I graduated high school nearly 30 years ago. Back then, bullying was physical, or gossip. I – and I don’t think many others in my cohort – wouldn’t be able to handle being a student in school now. Bullying is in many forms now. Instead of just gossip in the school, which you could leave behind you when you went home, now it follows you. Online – especially social media – follows you everywhere. Kids leaving school can’t escape it. More support is needed. Not just for those who are dealing with these issues, also in policing it.
School boards all have zero tolerance policies – which is a crock. Instead of dealing with bullying internally with suspensions and redirection programs, it should be dealt with externally. Call a spade a spade. Bullying is Criminal Harassment. I can almost guarantee that bullying would decrease if criminal investigations and charges were used as a serious deterrent.
Burdensome over administration is one of the biggest problems in Ontario education. The current structure of school boards is the result of amalgamation 27 years ago. Consolidating school boards at the time was supposed to limit administration, putting more focus on teaching students than pushing paper. Instead, administration costs have never been higher. There are directors, executive superintendents, superintendent, and board principals – none of whom are in the classroom or in schools. Add in the consultants, and all the staff and assistants that have nothing to do with educating students. All that administration comes at a cost. Pay increases are higher than the average, greatly exceeding the inflation rate. Some pay increases for executives have gone up as high as 50 per cent in one year. No explanation is given about why executives warrant such a staggering pay increase either. Privacy laws prevent that answer from being revealed.

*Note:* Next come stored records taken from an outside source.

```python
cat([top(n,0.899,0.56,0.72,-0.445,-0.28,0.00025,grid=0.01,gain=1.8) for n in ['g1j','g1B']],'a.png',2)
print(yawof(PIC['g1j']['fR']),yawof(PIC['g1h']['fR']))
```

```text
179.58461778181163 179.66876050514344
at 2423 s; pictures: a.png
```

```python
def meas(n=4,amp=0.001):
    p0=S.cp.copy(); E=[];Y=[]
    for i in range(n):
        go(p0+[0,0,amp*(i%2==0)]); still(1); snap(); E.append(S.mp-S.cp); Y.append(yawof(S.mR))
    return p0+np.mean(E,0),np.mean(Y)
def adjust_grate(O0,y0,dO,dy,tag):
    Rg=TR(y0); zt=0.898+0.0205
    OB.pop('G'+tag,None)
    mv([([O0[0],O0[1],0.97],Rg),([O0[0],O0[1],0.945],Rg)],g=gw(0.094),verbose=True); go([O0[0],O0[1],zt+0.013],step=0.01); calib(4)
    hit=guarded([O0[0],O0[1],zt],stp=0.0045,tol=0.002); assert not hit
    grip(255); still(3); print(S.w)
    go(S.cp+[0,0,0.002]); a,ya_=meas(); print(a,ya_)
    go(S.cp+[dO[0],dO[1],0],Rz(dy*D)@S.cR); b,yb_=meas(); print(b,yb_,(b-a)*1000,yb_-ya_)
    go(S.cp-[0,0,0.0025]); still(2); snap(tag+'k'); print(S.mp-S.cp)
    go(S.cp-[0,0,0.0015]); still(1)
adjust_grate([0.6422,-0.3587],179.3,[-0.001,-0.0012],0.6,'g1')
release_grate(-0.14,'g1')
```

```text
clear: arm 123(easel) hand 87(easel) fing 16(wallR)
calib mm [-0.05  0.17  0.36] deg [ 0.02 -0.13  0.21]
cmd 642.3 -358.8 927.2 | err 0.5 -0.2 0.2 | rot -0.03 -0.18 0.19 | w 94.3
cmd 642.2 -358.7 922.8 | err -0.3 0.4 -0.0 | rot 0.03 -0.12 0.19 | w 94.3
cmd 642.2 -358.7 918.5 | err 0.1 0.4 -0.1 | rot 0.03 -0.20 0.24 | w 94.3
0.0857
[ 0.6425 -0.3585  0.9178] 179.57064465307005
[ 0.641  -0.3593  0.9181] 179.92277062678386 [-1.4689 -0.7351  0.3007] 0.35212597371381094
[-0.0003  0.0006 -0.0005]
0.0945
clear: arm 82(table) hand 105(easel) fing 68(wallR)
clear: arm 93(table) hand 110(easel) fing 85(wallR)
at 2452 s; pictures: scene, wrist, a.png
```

We do not get to see all the expenses that happen in administration – journalists only have that Sunshine List to go by. If the bloated administration costs of a school board could be cut in half, and that money saved spent on students in schools, imagine the success that would happen!
One should never point out a problem without also having a solution. I have a few to offer, none of which need constitutional amendments to implement.
Stable funding needs to be in place for education. That funding needs to be free from meddling by politicians.
Eliminate school boards entirely. The Ministry of Education already sets the curriculum which boards must implement. It sets the budgets and funding. Get rid of the “middle men” and have the ministry operate the schools. Yes, eliminating school boards means there are no longer elected trustees – that is a good thing. Trustees are a de-facto rubber stamp for administration, which is just implementing provincial policy anyway.
Make school programs uniform and accessible. Right now too many students move schools because school boards have program inequality. There are have and have-not schools. If an area is going to offer French-Immersion, offer it to all schools. By not offering the same programming in all schools, certain schools are set up to fail. It’s happened before, and left unchanged we will see it again.
While most teachers are great and in the profession for the right reason, something must be done to pull the chafe from the wheat. Unions allow for too much protection for those who are bad at their job.
Lastly, the resources need to be in the classroom. If a student needs an EA, assign them one. Give students the people and things they need to be successful. The money spent or invested now will pay off dividends for a lifetime.
I am a firm believer in a public education system. A good public education system opens doors and provides opportunity for everyone. Despite its flaws, there are so many successes that result from it. School isn’t rosy for everyone. Addressing these issues and implementing long-overdue reform will take this broken system, and make it a good system for every student.
This column was originally printed in the July 3, 2024 print edition of The Morrisburg Leader.